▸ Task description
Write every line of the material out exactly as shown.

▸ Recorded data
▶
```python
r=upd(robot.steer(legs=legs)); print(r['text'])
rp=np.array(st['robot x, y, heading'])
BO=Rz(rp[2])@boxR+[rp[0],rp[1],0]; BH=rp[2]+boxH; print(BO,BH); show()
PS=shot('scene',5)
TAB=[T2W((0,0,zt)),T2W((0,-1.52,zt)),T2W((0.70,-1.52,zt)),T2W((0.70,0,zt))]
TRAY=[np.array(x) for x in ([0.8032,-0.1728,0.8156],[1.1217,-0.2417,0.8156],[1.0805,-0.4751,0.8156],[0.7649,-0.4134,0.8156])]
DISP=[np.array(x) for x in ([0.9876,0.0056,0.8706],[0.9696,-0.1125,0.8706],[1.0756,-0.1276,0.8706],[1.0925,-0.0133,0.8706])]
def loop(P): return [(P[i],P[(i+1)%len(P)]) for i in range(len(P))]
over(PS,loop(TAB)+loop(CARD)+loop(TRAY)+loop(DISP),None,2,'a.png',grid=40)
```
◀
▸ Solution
```python
r=upd(robot.steer(legs=legs)); print(r['text'])
rp=np.array(st['robot x, y, heading'])
BO=Rz(rp[2])@boxR+[rp[0],rp[1],0]; BH=rp[2]+boxH; print(BO,BH); show()
PS=shot('scene',5)
TAB=[T2W((0,0,zt)),T2W((0,-1.52,zt)),T2W((0.70,-1.52,zt)),T2W((0.70,0,zt))]
TRAY=[np.array(x) for x in ([0.8032,-0.1728,0.8156],[1.1217,-0.2417,0.8156],[1.0805,-0.4751,0.8156],[0.7649,-0.4134,0.8156])]
DISP=[np.array(x) for x in ([0.9876,0.0056,0.8706],[0.9696,-0.1125,0.8706],[1.0756,-0.1276,0.8706],[1.0925,-0.0133,0.8706])]
def loop(P): return [(P[i],P[(i+1)%len(P)]) for i in range(len(P))]
over(PS,loop(TAB)+loop(CARD)+loop(TRAY)+loop(DISP),None,2,'a.png',grid=40)
```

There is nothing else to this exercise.